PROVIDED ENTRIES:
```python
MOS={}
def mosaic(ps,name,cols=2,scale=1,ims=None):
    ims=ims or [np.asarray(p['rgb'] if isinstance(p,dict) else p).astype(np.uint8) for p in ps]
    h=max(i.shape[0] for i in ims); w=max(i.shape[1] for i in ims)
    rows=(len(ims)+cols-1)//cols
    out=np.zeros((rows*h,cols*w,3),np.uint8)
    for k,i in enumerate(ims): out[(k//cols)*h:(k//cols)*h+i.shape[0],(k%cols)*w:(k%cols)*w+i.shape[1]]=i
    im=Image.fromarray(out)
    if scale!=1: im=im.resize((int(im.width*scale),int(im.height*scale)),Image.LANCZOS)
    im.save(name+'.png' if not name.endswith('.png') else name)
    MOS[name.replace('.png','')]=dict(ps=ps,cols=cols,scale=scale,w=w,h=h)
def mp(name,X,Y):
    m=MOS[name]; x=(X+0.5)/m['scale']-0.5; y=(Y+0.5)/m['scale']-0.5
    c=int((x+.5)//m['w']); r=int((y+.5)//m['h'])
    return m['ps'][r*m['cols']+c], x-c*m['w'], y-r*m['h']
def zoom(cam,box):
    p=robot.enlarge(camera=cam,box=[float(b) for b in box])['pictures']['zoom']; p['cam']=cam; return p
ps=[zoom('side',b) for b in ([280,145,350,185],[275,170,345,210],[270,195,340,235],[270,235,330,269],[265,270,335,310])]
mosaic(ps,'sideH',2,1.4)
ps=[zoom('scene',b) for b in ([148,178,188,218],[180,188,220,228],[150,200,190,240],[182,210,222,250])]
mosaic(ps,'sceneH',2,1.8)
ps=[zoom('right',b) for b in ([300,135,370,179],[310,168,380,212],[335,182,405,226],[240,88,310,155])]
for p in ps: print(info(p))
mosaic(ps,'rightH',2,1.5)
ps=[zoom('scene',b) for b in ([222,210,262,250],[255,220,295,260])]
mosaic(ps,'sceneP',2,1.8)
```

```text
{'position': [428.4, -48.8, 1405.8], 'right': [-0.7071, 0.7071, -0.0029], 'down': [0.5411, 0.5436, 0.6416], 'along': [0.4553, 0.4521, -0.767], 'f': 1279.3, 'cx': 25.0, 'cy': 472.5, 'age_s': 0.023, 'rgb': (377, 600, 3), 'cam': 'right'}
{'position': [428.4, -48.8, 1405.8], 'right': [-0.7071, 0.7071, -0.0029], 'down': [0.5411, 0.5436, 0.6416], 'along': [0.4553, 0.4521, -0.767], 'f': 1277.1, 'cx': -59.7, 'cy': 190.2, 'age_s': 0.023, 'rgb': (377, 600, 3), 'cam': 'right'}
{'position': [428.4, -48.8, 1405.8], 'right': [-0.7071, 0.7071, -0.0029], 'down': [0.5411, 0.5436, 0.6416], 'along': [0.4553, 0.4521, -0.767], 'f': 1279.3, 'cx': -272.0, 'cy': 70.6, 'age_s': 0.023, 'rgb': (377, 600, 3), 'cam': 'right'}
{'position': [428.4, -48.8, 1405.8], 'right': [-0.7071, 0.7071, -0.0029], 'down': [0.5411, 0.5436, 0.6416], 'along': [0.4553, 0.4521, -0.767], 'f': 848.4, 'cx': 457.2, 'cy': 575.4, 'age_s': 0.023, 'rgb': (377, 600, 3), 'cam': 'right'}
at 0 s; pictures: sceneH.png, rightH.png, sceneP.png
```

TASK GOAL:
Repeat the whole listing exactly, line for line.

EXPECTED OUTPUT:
```python
MOS={}
def mosaic(ps,name,cols=2,scale=1,ims=None):
    ims=ims or [np.asarray(p['rgb'] if isinstance(p,dict) else p).astype(np.uint8) for p in ps]
    h=max(i.shape[0] for i in ims); w=max(i.shape[1] for i in ims)
    rows=(len(ims)+cols-1)//cols
    out=np.zeros((rows*h,cols*w,3),np.uint8)
    for k,i in enumerate(ims): out[(k//cols)*h:(k//cols)*h+i.shape[0],(k%cols)*w:(k%cols)*w+i.shape[1]]=i
    im=Image.fromarray(out)
    if scale!=1: im=im.resize((int(im.width*scale),int(im.height*scale)),Image.LANCZOS)
    im.save(name+'.png' if not name.endswith('.png') else name)
    MOS[name.replace('.png','')]=dict(ps=ps,cols=cols,scale=scale,w=w,h=h)
def mp(name,X,Y):
    m=MOS[name]; x=(X+0.5)/m['scale']-0.5; y=(Y+0.5)/m['scale']-0.5
    c=int((x+.5)//m['w']); r=int((y+.5)//m['h'])
    return m['ps'][r*m['cols']+c], x-c*m['w'], y-r*m['h']
def zoom(cam,box):
    p=robot.enlarge(camera=cam,box=[float(b) for b in box])['pictures']['zoom']; p['cam']=cam; return p
ps=[zoom('side',b) for b in ([280,145,350,185],[275,170,345,210],[270,195,340,235],[270,235,330,269],[265,270,335,310])]
mosaic(ps,'sideH',2,1.4)
ps=[zoom('scene',b) for b in ([148,178,188,218],[180,188,220,228],[150,200,190,240],[182,210,222,250])]
mosaic(ps,'sceneH',2,1.8)
ps=[zoom('right',b) for b in ([300,135,370,179],[310,168,380,212],[335,182,405,226],[240,88,310,155])]
for p in ps: print(info(p))
mosaic(ps,'rightH',2,1.5)
ps=[zoom('scene',b) for b in ([222,210,262,250],[255,220,295,260])]
mosaic(ps,'sceneP',2,1.8)
```

```text
{'position': [428.4, -48.8, 1405.8], 'right': [-0.7071, 0.7071, -0.0029], 'down': [0.5411, 0.5436, 0.6416], 'along': [0.4553, 0.4521, -0.767], 'f': 1279.3, 'cx': 25.0, 'cy': 472.5, 'age_s': 0.023, 'rgb': (377, 600, 3), 'cam': 'right'}
{'position': [428.4, -48.8, 1405.8], 'right': [-0.7071, 0.7071, -0.0029], 'down': [0.5411, 0.5436, 0.6416], 'along': [0.4553, 0.4521, -0.767], 'f': 1277.1, 'cx': -59.7, 'cy': 190.2, 'age_s': 0.023, 'rgb': (377, 600, 3), 'cam': 'right'}
{'position': [428.4, -48.8, 1405.8], 'right': [-0.7071, 0.7071, -0.0029], 'down': [0.5411, 0.5436, 0.6416], 'along': [0.4553, 0.4521, -0.767], 'f': 1279.3, 'cx': -272.0, 'cy': 70.6, 'age_s': 0.023, 'rgb': (377, 600, 3), 'cam': 'right'}
{'position': [428.4, -48.8, 1405.8], 'right': [-0.7071, 0.7071, -0.0029], 'down': [0.5411, 0.5436, 0.6416], 'along': [0.4553, 0.4521, -0.767], 'f': 848.4, 'cx': 457.2, 'cy': 575.4, 'age_s': 0.023, 'rgb': (377, 600, 3), 'cam': 'right'}
at 0 s; pictures: sceneH.png, rightH.png, sceneP.png
```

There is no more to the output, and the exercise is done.